But I have Visual Basic Professional
(Raymond Chen)
Back in 1995, I was participating in a chat room on MSN on the subject of device driver development. One of the people in the chat room asked, "Can I write a device driver in Visual Basic?"
I replied, "Windows 95 device drivers are typically written in low-level languages such as C or even assembly language."
Undaunted, the person clarified: "But I have Visual Basic Professional."
Comments
(Matt)
I have Windows XP Professional. Can I write device drivers too?
(Dan McCarty)
It would make for a pretty neat hack, though, maybe on par with writing a book without the letter e or something.
(Raymond Chen)
The question was about writing device drivers, not applications. Device drivers are written to a different API from Win32 and must observe very complex requirements. Plus you'd have to port the VB runtime library to kernel mode - the work required to do that would be greater than just writing the driver in C to begin with.
"So this is not possible with pure VB code?"
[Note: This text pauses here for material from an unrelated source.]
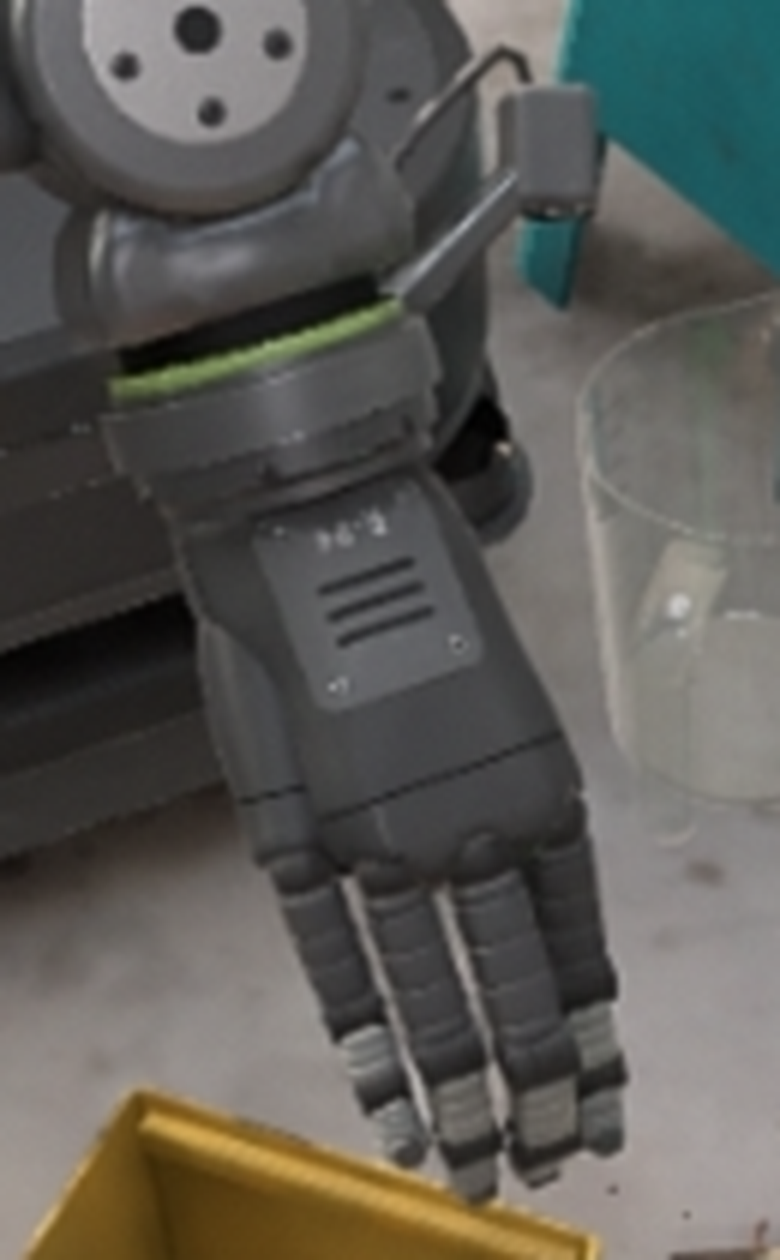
It depends on what you mean by "pure VB code". Are you referring to VB the language or VB the runtime environment?
(Rick Scott)
You probably could write one in VB6. I wrote a mouse/cursor controller in QBasic (on Win95, for an intro to computers project) using peek and poke I know that isn't a device driver (it just read from the driver's place in memory), but if you had access to memory directly, its not impossible(at least on non-NT systems), right?
(Justin Olbrantz (Quantam))
A while ago I saw an ad on a web page for an OCX that allowed VB programs to handle IRQs, I/O and other driver-type things. I don't think I could sleep for a week after seeing that
(Matthew Chaboud)
I think it would be easier for me to write a VB app that emitted the assembly for a driver than it would be for me to try and get the VB runtime environment into kernel mode.
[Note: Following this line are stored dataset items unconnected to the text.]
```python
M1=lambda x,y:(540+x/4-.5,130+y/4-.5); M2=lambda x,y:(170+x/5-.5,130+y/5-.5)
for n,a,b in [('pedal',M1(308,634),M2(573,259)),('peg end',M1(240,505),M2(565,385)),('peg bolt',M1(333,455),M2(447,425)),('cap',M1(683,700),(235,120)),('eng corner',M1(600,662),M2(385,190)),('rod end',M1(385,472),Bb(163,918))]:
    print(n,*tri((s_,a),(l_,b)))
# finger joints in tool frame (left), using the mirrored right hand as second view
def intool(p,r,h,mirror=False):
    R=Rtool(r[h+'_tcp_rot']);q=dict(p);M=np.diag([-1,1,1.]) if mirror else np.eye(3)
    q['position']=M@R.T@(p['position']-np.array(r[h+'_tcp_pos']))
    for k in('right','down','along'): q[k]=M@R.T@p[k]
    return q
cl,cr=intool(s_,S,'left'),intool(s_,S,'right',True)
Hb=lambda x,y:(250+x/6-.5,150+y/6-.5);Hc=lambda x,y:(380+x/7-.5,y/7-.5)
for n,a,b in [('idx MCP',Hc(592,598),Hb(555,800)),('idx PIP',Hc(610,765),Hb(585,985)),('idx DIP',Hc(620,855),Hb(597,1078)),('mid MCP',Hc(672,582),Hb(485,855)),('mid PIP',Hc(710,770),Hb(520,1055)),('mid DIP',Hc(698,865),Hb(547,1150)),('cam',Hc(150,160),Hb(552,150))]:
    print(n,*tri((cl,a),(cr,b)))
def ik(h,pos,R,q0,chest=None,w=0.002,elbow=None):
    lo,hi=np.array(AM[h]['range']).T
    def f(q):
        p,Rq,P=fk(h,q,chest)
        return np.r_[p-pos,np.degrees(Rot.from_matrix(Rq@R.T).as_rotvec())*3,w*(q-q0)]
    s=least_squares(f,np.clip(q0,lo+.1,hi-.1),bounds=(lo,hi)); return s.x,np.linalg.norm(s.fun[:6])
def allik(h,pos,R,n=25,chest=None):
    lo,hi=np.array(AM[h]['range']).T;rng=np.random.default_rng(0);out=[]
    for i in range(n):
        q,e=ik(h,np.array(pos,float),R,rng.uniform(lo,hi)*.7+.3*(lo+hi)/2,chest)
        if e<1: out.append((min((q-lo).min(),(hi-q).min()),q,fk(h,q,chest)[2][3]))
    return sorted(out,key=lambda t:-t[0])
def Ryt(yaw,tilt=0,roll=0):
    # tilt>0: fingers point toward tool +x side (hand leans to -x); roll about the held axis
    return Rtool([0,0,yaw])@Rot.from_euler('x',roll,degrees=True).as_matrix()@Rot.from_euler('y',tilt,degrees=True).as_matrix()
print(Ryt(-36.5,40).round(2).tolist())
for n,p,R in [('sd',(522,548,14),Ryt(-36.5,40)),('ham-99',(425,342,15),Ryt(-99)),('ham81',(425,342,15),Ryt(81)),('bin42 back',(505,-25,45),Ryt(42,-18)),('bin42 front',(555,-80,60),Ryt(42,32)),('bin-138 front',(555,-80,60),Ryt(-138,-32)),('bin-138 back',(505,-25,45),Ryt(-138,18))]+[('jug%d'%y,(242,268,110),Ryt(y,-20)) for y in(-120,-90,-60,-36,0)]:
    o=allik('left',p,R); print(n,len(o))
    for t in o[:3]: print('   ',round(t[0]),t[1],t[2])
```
That said, the year and change I spent working on a VB project (which integrated VB, STL, MFC, QT, and straight Win32 into one application) has still left me waking up at night. Perhaps I'm just not the right person for the job.
(GregF)
You *can* write drivers in VB (I have actually done this once) but its not really a good plan. You CAN write perfectly functional Services, though, even though Microsoft don't recommend this, it works just fine if you have taken the time to understand what a good well-behaved Service should do -- and NOT do.
It used to be perfectly normal to use little chunks of Assembler in QBASIC for hardware control. Ah, yes, the good old days.
(autist0r)
GregF, what kind of driver did you write ?! Because there is no VB compiler that generates a sys and like Raymond said, the VB API doesn't work in kernel mode... Unless you're talking about a non-kernel driver ?
(msemack)
There are toolkits that allow you to write Windows "drivers" in VB. They're user-mode drivers, though.
http://www.jungo.com/windriver_windows.html
Basically, they have a "universal" driver that runs in kernel mode. Your user-mode driver is basically a DLL which calls the kernel-mode component of WinDriver. The kernel-mode part does all of the I/O on your behalf.